Brussels is fighting to maintain solidarity over its pan-EU vaccine plan as evidence emerged of member states breaking away to strike their own deals with suppliers.
Ursula von der Leyen, the European commission president, is contacting the health ministers across the 27 member states for reassurance that they are sticking to the bloc’s joint strategy.
The commission has faced criticism over the amounts of vaccine it has procured for the 27 states, with the president of Cyprus, Nicos Anastasiades, being the latest to voice concern.
Anastasiades has said his government is in talks with Israel over a side deal to bolster his country’s efforts, claiming the EU’s procurement was “not enough for rapid and mass vaccinations”.
His comments followed confirmation in Berlin that the German government had struck a deal with BioNTech/Pfizer for 30m extra doses beyond those agreed through the commission.
On Monday a spokesman for the commission declined to comment on the developments in Germany and Cyprus but disclosed that Von der Leyen was now seeking assurances from the EU capitals.
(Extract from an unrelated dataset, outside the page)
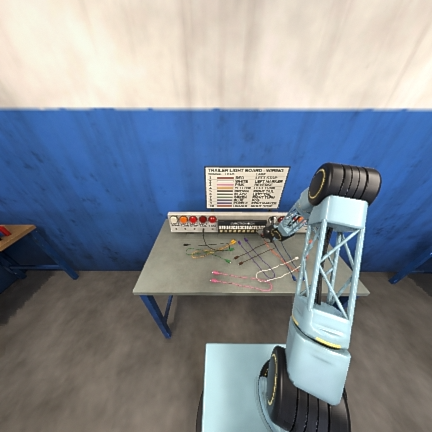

The spokesman said: “The president has asked [health] commissioner [Stella] Kyriakides to send a letter to all health ministers asking them to provide us with all the necessary transparency in the way in which they are complying with the provisions of our vaccine strategy in terms of contacts, or lack of contacts rather, with with those pharmaceutical companies that we have been or are negotiating with. So this letter is currently being drafted, and will be sent as soon as it is ready.”
Von der Leyen had insisted last week that unilateral efforts would not be in line with the EU’s vaccine strategy designed to ensure that every member state is covered.
“It’s legally binding,” she had said. “We have all agreed, legally binding, that there will be no parallel negotiations, no parallel contracts … We’re all working together.”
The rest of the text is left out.